Ankara Cumhuriyet Savcılığı ses kayıtlarının internete düşmesi ile alakalı olarak yürüttüğünü iddia ettiği soruşturmanın hiçbir şüphe ve tereddüte yer kalmayacak şekilde tüm yönleriyle aydınlatılması için soruşturmayı başlattığı ilk gün teknik anlamda destek almak için zorunlu olarak yapması gereken " ses analizi alanında uzmanlaşmış teknik veri alt yapısı mevcut " uluslararası saygınlığı olan kurum yada yerli yada yabancı kuruluşların uzmanlığına başvurması gerektiği halde,bu istikamette bilirkişi raporu hazırlanması amacıyla ilgili ses dosyalarının analiz çalışmalarının yapılması talebi ile TUBİTAK`a başvuruda bulunmak için neden altı ay bekledi ?

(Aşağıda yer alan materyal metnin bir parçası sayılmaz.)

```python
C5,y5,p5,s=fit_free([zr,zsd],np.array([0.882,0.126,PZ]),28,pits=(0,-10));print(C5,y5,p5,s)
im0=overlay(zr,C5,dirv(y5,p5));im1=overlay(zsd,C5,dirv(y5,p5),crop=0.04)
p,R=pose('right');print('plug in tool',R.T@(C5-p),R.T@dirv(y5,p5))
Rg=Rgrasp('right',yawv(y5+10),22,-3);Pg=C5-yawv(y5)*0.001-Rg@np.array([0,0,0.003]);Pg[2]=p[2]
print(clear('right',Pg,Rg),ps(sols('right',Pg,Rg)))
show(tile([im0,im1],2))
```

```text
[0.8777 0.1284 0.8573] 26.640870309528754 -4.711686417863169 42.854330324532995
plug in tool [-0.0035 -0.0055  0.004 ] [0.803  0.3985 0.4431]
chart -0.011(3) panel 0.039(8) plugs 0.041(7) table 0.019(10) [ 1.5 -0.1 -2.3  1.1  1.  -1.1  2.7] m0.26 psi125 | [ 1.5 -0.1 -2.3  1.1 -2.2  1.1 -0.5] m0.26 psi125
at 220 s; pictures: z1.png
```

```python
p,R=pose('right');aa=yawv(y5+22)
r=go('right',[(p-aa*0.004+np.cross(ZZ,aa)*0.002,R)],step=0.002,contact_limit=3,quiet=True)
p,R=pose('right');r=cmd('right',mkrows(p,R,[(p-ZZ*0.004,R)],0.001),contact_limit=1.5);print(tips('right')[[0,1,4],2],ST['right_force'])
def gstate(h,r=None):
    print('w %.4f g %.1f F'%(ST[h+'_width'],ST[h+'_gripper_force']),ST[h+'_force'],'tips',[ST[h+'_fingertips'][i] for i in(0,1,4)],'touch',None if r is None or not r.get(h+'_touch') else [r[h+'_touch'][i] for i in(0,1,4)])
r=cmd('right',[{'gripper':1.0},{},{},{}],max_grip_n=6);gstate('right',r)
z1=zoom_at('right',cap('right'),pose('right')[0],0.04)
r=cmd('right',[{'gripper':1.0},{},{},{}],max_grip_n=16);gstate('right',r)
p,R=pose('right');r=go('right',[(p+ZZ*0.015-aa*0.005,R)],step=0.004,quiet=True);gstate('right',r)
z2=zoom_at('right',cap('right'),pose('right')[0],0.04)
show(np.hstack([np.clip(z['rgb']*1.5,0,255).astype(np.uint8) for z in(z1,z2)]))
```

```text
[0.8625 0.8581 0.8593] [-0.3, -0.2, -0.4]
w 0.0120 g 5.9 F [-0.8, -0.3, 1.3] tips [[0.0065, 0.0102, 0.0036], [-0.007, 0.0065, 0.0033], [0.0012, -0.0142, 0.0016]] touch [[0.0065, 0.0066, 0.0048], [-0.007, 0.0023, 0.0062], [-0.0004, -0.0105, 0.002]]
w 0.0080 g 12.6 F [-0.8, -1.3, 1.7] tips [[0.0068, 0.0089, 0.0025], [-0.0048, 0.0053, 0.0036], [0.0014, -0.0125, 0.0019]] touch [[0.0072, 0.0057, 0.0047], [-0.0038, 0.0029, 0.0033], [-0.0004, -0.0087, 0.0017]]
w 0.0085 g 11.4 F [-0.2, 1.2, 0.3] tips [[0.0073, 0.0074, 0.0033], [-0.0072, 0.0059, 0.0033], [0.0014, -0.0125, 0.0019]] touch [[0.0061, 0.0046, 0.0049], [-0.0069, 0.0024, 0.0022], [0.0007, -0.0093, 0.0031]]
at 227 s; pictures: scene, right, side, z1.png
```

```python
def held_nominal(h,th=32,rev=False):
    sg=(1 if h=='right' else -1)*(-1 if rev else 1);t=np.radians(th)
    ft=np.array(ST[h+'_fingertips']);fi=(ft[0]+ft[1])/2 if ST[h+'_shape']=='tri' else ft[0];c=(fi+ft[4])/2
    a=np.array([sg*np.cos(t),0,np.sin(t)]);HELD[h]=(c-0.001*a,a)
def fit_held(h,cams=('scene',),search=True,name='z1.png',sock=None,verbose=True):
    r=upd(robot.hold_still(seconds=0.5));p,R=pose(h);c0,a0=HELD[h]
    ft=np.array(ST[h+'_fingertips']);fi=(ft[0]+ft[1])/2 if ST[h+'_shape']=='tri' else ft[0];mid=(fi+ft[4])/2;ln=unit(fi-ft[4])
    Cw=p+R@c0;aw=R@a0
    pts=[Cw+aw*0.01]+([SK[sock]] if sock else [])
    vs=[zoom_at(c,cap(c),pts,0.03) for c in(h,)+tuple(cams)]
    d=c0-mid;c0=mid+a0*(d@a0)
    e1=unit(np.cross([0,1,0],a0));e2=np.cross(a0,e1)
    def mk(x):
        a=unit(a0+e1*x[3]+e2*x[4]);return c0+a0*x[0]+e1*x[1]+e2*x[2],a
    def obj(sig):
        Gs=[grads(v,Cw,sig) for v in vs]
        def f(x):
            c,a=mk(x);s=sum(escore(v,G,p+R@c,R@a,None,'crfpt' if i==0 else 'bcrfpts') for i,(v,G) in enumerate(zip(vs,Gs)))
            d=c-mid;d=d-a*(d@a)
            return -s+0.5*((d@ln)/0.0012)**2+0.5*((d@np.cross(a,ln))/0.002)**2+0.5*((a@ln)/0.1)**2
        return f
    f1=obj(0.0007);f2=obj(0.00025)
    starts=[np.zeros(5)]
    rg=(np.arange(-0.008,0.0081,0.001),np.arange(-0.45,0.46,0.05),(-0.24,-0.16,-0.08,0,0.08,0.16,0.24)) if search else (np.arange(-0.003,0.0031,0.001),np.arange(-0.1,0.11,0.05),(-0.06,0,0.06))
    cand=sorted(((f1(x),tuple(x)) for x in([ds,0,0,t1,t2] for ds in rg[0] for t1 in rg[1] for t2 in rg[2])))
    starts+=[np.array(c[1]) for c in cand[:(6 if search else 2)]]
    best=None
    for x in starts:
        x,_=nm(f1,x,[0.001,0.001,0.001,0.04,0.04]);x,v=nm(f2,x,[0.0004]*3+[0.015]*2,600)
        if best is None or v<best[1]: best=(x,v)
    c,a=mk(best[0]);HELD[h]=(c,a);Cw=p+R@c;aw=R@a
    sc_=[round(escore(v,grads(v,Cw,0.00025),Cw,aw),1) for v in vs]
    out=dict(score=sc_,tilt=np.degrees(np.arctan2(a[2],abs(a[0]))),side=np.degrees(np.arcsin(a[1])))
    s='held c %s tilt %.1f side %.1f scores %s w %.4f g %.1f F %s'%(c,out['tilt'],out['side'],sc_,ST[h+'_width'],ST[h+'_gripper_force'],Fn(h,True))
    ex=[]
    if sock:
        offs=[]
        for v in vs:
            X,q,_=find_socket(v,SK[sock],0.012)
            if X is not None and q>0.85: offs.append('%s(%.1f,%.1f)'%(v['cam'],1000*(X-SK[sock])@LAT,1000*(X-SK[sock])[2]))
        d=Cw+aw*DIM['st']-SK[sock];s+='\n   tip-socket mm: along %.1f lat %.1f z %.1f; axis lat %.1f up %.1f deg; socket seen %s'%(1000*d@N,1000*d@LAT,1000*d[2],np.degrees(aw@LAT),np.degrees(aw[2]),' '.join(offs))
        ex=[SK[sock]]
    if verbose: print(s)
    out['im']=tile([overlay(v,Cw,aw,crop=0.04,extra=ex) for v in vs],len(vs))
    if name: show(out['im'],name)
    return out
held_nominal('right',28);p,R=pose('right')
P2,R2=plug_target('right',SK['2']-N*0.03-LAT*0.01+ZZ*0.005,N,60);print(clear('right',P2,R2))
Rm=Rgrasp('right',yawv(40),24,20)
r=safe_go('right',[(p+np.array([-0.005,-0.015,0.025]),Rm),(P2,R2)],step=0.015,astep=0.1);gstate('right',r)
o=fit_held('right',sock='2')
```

Diğer bir konu başvekil ile oğlu Bilal arasında cereyan eden milyar dolarları sıfırlama bahisli telefon görüşmelerinin internete düşmesinden sonra bugüne kadar geçen aşağı yukarı 6 aylık zaman zarfı içinde "Türkiye Bilimsel ve Teknolojik Araştırma Kurumu" içinde aktif olarak çalışan teknik ve idari personelden aralarında "TUBİTAK başkan yardımcısı ve Bilgem Başkanı Dr.Hasan Palaz`ın da" olduğu kaç kişi sorgusuz sualsiz ve haklarında adli yada idari hiç bir soruşturma yada kovuşturma olmadığı halde görevlerinden alındı ?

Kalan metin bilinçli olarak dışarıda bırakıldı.